Va. Commission to Study Effects of Uranium Mining
Saturday, November 29, 2008
RICHMOND -- Despite opposition from the General Assembly, a state commission will study whether more than 60,000 tons of uranium can be safely mined in rural south-central Virginia in what is thought to be the nation's largest undeveloped uranium deposit.
The Coal and Energy Commission will ask the National Academy of Sciences and the Virginia Center for Coal and Energy Research at Virginia Tech to review concerns about possible land, air and drinking water contamination, among other economic and health issues.
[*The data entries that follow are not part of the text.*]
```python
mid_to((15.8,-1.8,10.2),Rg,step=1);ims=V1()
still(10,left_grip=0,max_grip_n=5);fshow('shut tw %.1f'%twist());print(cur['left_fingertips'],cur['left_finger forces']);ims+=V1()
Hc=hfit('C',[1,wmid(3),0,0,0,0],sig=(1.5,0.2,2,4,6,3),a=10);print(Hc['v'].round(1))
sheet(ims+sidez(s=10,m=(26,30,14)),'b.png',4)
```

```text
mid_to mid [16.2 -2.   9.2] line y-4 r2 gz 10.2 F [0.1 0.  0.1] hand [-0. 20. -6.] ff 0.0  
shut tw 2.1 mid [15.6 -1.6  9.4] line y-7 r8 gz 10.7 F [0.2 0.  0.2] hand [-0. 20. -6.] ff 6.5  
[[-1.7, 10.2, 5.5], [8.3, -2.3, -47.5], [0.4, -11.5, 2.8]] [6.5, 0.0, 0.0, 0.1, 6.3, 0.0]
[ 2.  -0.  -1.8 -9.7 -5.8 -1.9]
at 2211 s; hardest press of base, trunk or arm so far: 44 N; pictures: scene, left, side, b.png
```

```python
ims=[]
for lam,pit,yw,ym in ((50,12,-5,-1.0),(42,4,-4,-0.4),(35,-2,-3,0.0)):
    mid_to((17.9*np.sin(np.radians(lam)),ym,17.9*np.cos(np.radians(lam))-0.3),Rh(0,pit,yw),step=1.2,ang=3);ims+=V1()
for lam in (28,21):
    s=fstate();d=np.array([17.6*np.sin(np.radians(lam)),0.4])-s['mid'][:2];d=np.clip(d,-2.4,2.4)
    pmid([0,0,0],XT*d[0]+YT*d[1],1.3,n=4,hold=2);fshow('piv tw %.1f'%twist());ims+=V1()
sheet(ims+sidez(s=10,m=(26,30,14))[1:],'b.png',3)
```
Del. Terry G. Kilgore (R-Scott), the commission's chairman, said members want to do their part to search for alternative energy sources that could help decrease the nation's reliance on foreign countries.
"If we're going to go forward with nuclear power in the future, we can't afford to import from Russia and Canada,'' he said.
The commission has power to authorize a study but not to lift a 25-year-old state ban on uranium mining enacted by the General Assembly soon after the uranium was discovered. Supporters of mining, including the company that owns the land, hope the results of the study will persuade legislators to reconsider and, eventually, repeal the ban.
"People are beginning to recognize the need to examine a deposit of this nature,'' said Walter Coles, who retired from the federal government and formed Virginia Uranium, which owns the land, two years ago. "There is a lot of recognition that we need to explore the potential."
Two uranium veins were found three decades ago in Coles Hill, near Chatham, a small town in Pittsylvania County not far from the North Carolina border. They begin at the ground's surface, under land used to raise cattle, hay and timber, and run about 800 feet deep.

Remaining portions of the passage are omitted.